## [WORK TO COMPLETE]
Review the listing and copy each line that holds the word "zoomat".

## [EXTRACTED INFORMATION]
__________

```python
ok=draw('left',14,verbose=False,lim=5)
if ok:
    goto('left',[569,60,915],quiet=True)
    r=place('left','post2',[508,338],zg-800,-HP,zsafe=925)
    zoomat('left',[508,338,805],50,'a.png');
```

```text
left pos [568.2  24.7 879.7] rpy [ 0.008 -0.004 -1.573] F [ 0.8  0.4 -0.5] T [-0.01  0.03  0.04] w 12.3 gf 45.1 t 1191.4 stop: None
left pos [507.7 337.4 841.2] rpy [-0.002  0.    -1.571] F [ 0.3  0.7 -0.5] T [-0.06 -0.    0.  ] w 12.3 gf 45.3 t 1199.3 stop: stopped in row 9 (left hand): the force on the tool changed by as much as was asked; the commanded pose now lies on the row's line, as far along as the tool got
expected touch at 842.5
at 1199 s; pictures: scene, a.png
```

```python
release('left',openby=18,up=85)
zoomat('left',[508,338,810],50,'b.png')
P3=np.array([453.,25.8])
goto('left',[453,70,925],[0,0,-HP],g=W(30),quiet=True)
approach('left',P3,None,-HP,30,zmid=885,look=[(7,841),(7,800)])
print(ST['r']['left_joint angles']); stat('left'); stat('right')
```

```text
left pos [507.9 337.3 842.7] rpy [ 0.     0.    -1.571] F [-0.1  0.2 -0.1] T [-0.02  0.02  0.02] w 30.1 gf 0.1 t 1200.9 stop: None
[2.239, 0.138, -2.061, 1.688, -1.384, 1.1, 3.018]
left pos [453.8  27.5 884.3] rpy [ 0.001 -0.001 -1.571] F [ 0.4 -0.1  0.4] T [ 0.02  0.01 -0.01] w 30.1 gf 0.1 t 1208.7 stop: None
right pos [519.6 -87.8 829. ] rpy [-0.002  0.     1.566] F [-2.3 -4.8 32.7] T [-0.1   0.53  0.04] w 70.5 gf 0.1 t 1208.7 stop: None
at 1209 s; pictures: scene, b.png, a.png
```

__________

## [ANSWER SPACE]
    zoomat('left',[508,338,805],50,'a.png');
zoomat('left',[508,338,810],50,'b.png')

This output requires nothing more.